秦淮意下意识地后退一步,警惕地盯着他:“你是谁?”
“这里是你的神识空间。”少年像是没听见她的话,自顾自地说道,“也就是说,现在的我们,都是神识。哦对,自我介绍一下,我叫靖天。也就是那个……妖皇靖天。”
他摊开手,一脸无辜地看着秦淮意:“怎么样?是不是很害怕?”
秦淮意没说话,只是死死盯着他。
“啧,没反应?”靖天似乎有些失望,他凑近了些,那双黑眸里倒映着秦淮意惊恐的脸,“原本我想找个天才宿主的,结果你才是一个三灵根?修炼一辈子也不可能达到元婴的三灵根?气死我了!我还以为我捡到宝了呢!”
三灵根?
秦淮意心里咯噔一下。
难怪……难怪师尊要收她。原来是因为这个。
“看什么看?吾乃妖皇!一界凡人能看见我就乐着吧!”靖天见她盯着自己,似乎有些恼羞成怒,侧过身去,背对着她。
“所以……你让我来这的目的是什么?”秦淮意深吸一口气,强迫自己冷静下来。
“终于步入正题了吗?”
靖天转过身,脸上的戏谑消失了,取而代之的是一种让人心悸的阴冷。
“我想,你一定很想知道吧?”他走到秦淮意身边,伸手拍了拍她的肩膀。
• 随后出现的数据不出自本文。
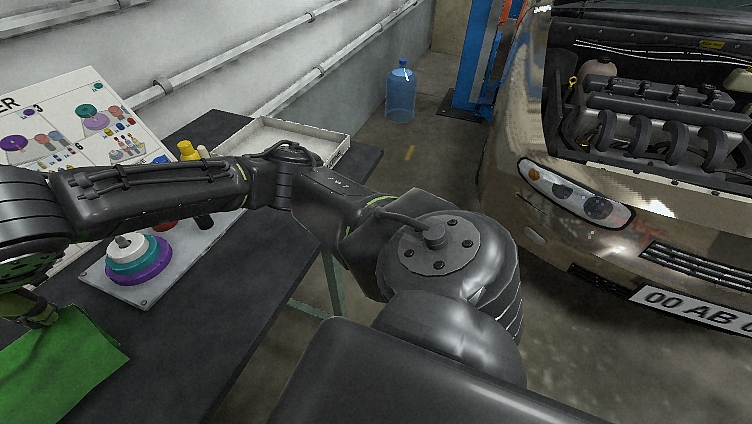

那只手冰凉刺骨,像是从地狱里伸出来的。
“因为,你的师尊呀……”
他拖长了音调,嘴角勾起一抹残忍的笑。
“她快死了。”
秦淮意瞳孔骤缩。
“不能,至少现在不能。”靖天像是看穿了她的心思,慢悠悠地说道,“我只能听见你和她的谈话。不过,真是没搞明白,明明掌握不了苍起的力量,却还要和我拼个两败俱伤……我越来越不懂你们人族了。”
“所以……你的目的是什么?为什么会在我的身体里面?”秦淮意又问了一遍,声音有些发颤。
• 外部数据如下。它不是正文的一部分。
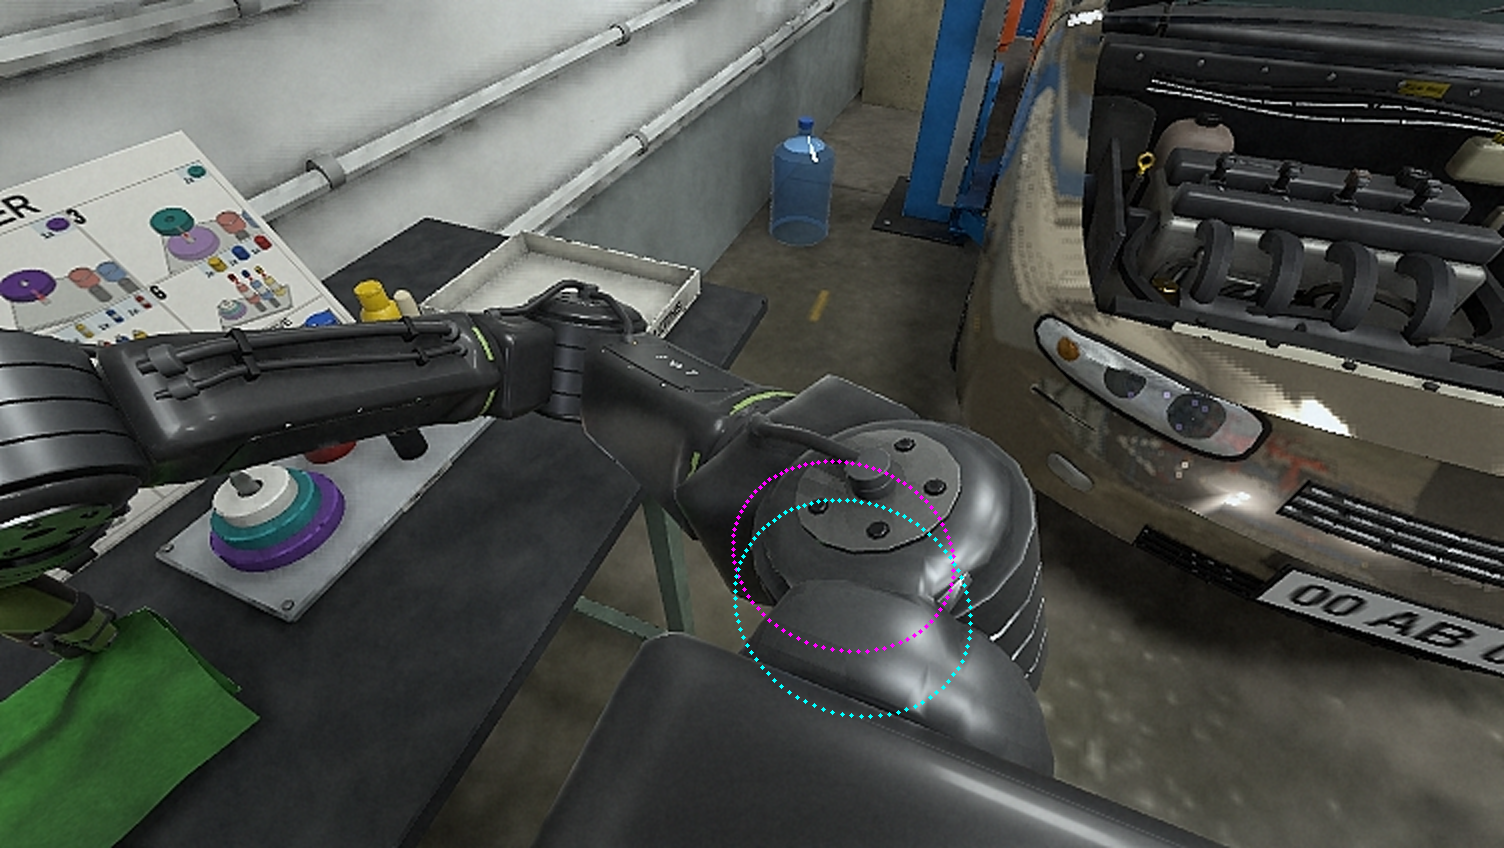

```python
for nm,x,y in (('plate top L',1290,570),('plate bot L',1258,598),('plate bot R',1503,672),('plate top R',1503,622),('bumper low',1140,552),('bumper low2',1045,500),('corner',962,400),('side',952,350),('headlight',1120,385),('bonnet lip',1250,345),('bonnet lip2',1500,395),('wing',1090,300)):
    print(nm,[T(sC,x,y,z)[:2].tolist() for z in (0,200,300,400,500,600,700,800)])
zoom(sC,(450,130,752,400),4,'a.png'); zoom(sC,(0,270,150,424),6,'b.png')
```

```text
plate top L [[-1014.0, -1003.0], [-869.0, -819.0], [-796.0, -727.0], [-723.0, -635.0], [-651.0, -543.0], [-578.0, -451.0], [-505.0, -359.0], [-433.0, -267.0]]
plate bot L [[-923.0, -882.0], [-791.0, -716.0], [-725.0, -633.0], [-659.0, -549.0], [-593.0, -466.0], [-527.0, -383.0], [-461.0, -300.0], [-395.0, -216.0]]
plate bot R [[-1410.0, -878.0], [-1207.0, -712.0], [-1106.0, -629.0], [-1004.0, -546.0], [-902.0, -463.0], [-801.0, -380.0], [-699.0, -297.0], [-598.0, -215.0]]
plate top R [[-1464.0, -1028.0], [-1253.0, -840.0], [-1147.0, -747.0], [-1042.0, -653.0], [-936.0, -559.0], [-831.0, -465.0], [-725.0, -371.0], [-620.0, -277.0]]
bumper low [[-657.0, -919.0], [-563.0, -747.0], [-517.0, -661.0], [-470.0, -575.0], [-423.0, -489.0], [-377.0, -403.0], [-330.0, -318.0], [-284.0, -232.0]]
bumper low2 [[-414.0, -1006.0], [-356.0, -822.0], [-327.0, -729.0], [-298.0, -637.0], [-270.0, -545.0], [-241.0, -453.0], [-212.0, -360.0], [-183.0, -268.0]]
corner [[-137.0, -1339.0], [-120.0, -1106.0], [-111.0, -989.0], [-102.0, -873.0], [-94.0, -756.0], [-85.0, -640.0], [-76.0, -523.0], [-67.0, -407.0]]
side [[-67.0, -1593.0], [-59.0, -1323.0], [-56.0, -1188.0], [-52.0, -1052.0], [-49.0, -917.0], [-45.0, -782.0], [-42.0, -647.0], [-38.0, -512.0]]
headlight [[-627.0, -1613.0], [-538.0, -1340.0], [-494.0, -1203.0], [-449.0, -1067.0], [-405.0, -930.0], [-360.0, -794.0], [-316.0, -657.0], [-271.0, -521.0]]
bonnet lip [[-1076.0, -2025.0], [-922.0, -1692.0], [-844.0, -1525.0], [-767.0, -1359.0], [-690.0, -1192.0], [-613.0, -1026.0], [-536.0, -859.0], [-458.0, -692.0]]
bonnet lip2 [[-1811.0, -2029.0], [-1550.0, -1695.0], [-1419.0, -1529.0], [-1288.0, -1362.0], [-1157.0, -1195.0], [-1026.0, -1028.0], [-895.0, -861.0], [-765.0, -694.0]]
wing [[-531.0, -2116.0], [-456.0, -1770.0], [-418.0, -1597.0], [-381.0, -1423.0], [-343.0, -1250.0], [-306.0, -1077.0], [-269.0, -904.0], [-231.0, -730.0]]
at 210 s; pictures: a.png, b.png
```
“因为……我想复仇,就必须要你强大起来。”靖天凑到她耳边,声音轻得像鬼魅,“所以,我也必须要让这具身体发生质的改变。如果你想变强,想凌驾于法则之上,就听我说的做。”
他笃定地看着秦淮意,像是看着一只已经落入陷阱的猎物。
“你做梦!”
秦淮意咬着牙,从齿缝里挤出这几个字。
“呵。”
靖天脸上的笑容瞬间消失,取而代之的是无尽的冰冷。
“你会来找我的。”
他抬手一挥,一股巨大的力量瞬间将秦淮意的意识推出了识海。
……
“呼——”
秦淮意猛地坐起身,大口大口地喘着粗气。
熟悉的床,熟悉的房间。窗外的雪已经停了,阳光透过窗纸照进来,在地板上投下斑驳的光影。
她还活着。
可刚刚……那是梦,还是真的存在的?
她下意识地摸了摸眉心,那里似乎还残留着符纸的触感。
“师尊……”
她喃喃自语,心里像是被什么东西堵住了,闷得发慌。
如果靖天说的是真的……
如果师尊真的快死了……
那她这个“弟子”,又能做些什么呢?
窗外,一只麻雀扑棱着翅膀飞过,在雪地上留下一串小小的脚印,很快又被风吹来的新雪覆盖了。